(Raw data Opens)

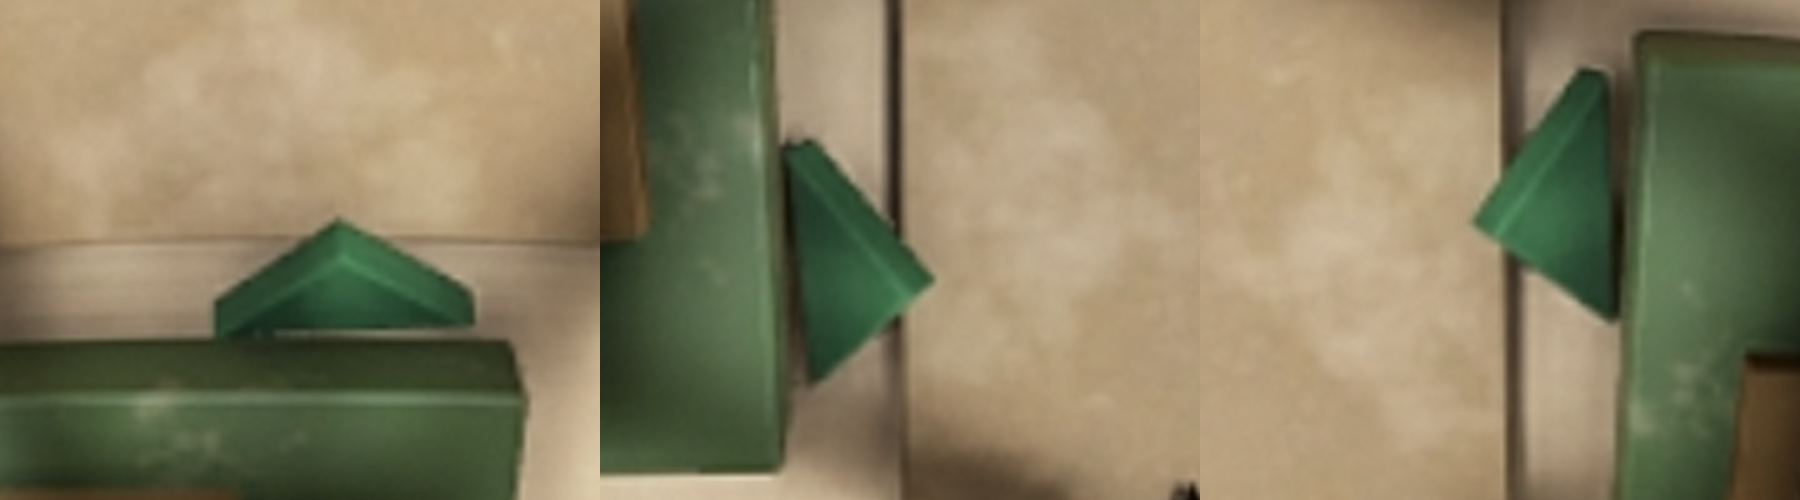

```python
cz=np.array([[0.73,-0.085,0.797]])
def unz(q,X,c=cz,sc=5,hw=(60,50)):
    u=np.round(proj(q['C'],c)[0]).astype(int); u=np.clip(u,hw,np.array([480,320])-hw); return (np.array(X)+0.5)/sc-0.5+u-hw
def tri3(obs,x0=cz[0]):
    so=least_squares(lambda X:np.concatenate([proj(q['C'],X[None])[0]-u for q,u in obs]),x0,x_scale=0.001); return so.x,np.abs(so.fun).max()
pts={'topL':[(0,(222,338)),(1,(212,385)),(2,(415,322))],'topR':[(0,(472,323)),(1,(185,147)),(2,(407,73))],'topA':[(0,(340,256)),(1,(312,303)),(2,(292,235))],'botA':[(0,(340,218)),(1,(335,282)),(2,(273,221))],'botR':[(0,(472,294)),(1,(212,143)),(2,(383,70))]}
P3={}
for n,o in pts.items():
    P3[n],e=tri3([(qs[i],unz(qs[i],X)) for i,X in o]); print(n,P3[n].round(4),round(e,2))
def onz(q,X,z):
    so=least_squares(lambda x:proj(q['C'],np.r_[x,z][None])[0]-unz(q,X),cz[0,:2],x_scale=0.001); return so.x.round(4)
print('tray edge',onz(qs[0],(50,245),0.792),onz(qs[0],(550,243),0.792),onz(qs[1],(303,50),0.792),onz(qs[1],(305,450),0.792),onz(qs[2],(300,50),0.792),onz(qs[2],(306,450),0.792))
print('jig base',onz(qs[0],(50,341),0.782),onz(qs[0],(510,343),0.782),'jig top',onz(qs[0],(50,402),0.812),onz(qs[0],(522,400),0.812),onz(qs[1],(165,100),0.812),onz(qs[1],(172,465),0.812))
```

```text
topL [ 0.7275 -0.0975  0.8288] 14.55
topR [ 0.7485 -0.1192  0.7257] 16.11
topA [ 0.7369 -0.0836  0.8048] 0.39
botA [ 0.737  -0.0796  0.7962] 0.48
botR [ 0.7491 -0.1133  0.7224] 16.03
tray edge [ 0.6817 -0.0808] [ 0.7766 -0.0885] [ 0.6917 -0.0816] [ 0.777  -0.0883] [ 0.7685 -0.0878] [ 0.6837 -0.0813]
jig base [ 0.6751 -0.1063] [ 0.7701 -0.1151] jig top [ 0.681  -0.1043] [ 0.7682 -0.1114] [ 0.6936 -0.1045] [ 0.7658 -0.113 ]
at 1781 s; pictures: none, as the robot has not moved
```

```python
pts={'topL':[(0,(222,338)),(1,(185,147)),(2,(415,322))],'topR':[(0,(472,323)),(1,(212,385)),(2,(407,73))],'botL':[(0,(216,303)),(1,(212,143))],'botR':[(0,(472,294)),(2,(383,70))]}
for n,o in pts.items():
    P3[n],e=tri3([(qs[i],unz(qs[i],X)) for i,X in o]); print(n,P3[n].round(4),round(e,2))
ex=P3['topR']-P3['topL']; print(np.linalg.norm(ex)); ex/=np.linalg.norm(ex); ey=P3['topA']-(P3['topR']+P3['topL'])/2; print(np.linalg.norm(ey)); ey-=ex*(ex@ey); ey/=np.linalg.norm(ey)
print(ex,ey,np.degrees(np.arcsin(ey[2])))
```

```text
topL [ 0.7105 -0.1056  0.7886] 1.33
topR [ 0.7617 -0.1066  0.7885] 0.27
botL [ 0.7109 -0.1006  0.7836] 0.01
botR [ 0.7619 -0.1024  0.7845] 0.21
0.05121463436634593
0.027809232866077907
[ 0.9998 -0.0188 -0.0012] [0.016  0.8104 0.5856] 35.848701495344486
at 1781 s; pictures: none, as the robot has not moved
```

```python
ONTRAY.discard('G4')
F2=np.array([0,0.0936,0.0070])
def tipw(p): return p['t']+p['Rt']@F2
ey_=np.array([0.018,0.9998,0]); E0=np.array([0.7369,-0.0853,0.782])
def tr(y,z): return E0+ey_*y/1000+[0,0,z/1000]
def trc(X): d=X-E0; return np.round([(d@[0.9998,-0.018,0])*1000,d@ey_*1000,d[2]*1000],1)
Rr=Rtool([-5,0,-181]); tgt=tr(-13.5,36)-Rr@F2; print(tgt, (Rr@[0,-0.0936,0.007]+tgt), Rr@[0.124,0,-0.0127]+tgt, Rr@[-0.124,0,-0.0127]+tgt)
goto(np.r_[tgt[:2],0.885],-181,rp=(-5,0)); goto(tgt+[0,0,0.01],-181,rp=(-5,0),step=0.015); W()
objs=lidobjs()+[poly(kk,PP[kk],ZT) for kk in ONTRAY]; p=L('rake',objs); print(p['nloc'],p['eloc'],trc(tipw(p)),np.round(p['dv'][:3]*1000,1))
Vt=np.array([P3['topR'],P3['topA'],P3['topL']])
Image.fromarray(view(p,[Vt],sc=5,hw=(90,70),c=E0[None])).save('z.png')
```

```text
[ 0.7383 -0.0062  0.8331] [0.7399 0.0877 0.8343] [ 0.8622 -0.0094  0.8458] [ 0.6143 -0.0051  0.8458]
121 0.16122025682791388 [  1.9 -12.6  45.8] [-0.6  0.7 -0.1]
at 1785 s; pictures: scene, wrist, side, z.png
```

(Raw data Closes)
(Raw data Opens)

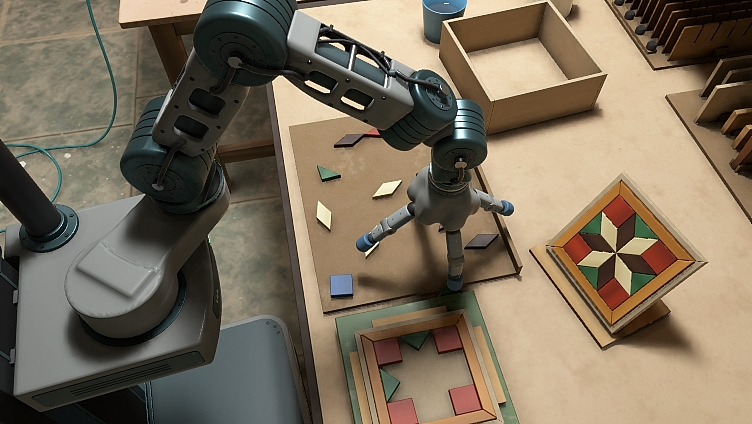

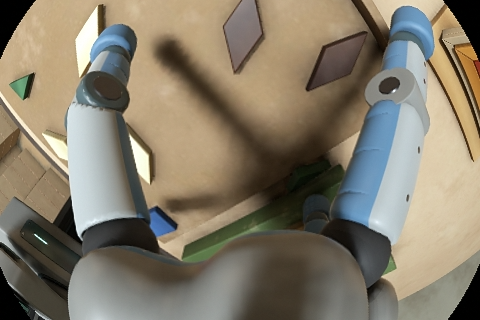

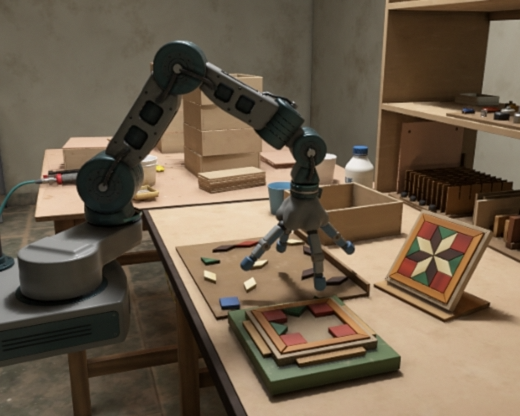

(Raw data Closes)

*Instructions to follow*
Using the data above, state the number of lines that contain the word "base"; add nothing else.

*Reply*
2